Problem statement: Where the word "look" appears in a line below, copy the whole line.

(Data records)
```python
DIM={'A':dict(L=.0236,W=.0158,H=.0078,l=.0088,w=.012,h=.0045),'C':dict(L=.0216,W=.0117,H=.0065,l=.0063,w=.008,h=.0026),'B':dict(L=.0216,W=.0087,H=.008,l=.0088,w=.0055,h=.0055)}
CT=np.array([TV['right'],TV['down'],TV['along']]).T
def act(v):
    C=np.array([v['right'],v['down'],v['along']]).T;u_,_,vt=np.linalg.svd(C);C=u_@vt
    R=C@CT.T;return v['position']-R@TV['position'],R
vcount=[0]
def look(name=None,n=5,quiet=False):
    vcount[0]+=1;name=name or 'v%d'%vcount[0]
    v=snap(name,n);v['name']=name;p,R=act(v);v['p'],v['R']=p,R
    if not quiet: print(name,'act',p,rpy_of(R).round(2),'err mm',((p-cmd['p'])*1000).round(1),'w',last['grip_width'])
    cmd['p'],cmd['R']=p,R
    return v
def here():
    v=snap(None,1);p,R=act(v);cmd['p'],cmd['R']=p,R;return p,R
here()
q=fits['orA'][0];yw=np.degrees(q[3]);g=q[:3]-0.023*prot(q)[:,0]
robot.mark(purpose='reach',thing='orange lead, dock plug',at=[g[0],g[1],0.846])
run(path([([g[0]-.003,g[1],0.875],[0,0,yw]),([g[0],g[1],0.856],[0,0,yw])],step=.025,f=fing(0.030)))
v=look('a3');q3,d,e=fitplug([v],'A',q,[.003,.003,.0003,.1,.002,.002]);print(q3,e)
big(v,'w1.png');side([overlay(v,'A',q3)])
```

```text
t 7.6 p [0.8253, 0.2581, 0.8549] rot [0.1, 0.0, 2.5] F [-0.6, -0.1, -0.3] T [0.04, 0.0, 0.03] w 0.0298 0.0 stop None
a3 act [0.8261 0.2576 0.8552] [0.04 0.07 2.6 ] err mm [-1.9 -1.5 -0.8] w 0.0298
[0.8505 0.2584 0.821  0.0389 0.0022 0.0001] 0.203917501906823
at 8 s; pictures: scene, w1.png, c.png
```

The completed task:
def look(name=None,n=5,quiet=False):
v=look('a3');q3,d,e=fitplug([v],'A',q,[.003,.003,.0003,.1,.002,.002]);print(q3,e)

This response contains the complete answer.